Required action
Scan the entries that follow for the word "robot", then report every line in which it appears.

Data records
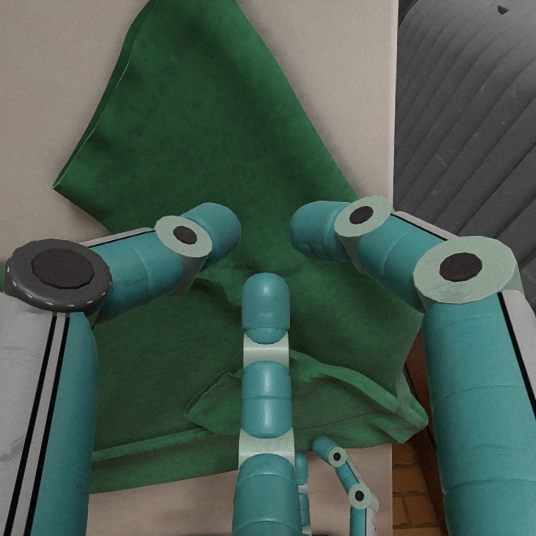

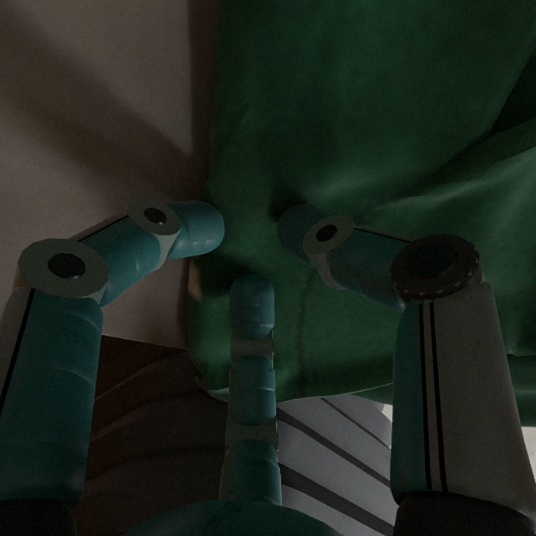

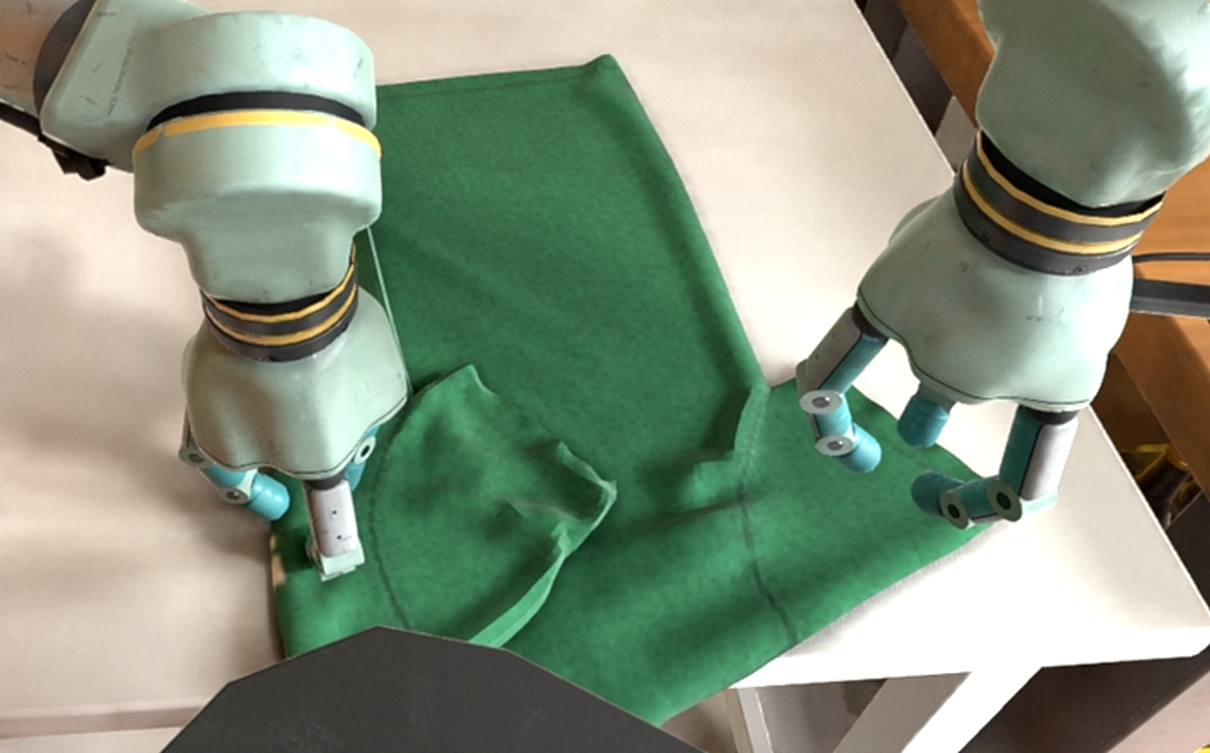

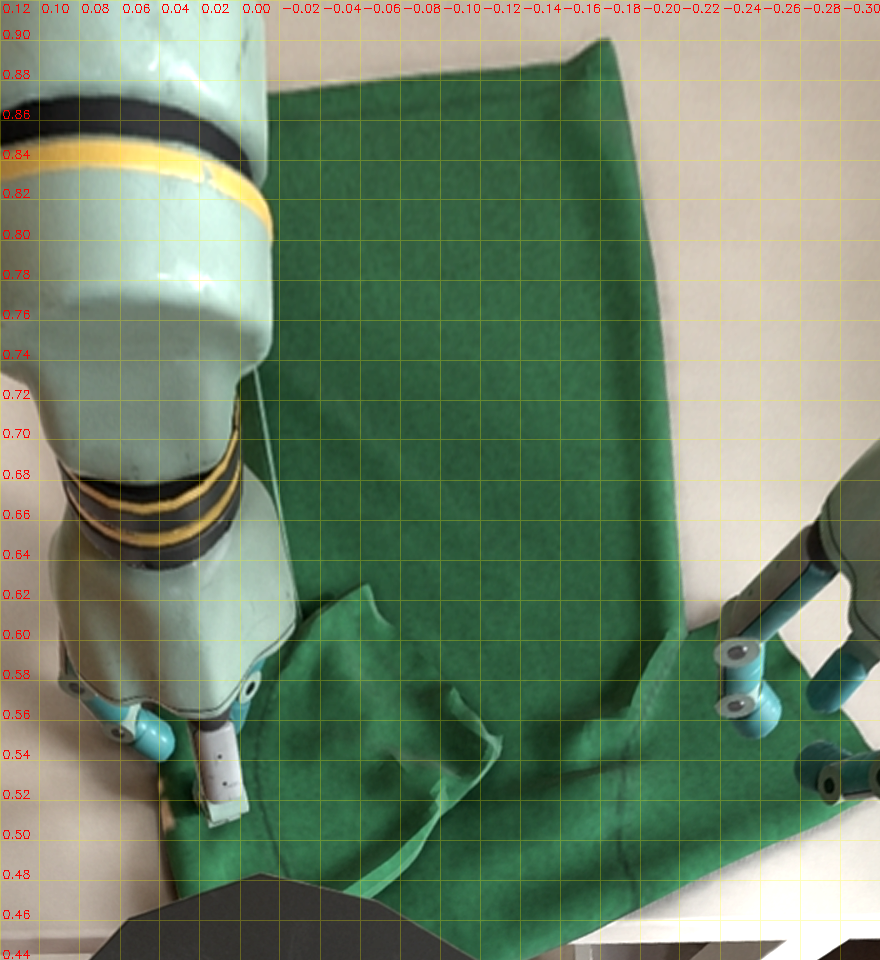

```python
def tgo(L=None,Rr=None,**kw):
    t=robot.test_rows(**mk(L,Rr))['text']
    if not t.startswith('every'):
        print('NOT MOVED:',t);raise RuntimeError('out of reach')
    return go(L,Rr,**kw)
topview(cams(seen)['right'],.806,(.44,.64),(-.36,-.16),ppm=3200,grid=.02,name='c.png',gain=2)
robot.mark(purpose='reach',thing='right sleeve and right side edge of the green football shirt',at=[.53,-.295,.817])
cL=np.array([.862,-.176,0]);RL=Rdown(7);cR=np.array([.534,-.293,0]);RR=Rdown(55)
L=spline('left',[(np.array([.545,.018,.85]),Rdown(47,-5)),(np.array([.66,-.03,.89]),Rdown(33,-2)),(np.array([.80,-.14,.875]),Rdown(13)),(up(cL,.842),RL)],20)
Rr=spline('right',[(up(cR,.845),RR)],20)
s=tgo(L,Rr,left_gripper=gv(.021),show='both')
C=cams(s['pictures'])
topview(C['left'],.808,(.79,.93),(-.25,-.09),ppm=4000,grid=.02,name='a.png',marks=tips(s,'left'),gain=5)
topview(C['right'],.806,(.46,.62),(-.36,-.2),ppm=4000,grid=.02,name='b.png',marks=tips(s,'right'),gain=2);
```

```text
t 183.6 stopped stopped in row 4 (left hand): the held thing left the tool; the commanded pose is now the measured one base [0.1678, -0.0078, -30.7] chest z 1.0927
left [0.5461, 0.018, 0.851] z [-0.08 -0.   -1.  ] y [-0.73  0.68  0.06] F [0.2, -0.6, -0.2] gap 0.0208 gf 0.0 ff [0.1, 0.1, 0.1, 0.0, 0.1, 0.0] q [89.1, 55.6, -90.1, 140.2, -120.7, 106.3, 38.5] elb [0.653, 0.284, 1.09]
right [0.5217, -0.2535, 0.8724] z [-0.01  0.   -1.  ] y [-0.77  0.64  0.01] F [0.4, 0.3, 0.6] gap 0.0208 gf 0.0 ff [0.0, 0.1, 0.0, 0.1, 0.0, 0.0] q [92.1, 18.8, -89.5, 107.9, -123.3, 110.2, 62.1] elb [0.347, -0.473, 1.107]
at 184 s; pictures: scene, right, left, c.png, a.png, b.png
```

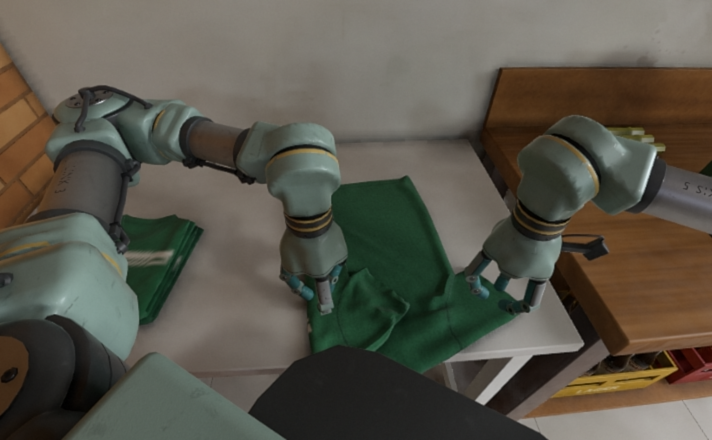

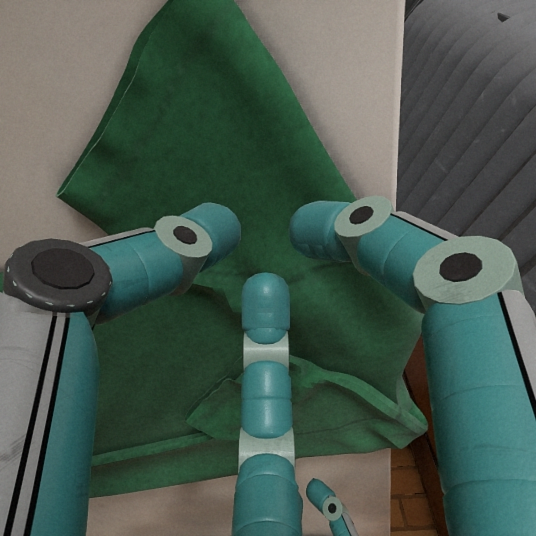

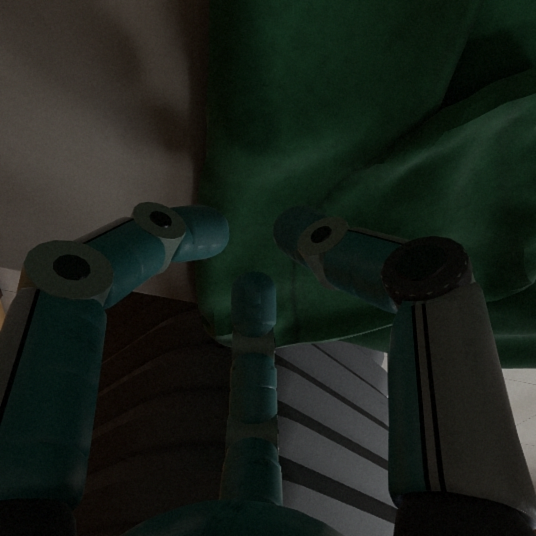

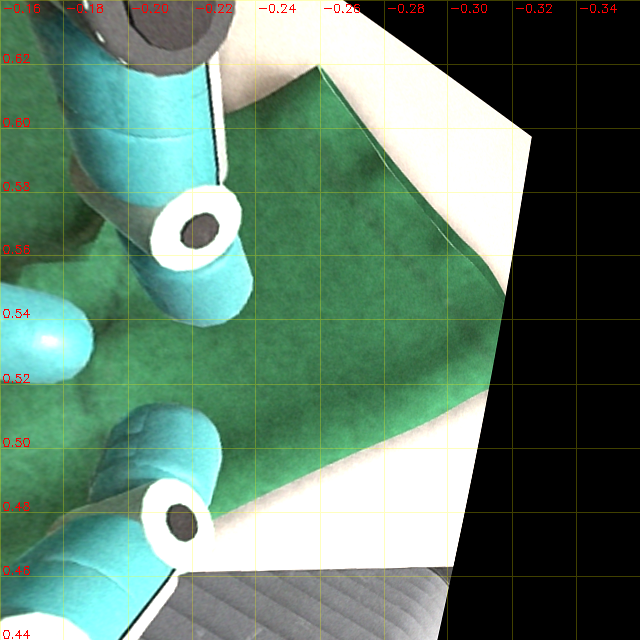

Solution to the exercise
    t=robot.test_rows(**mk(L,Rr))['text']
robot.mark(purpose='reach',thing='right sleeve and right side edge of the green football shirt',at=[.53,-.295,.817])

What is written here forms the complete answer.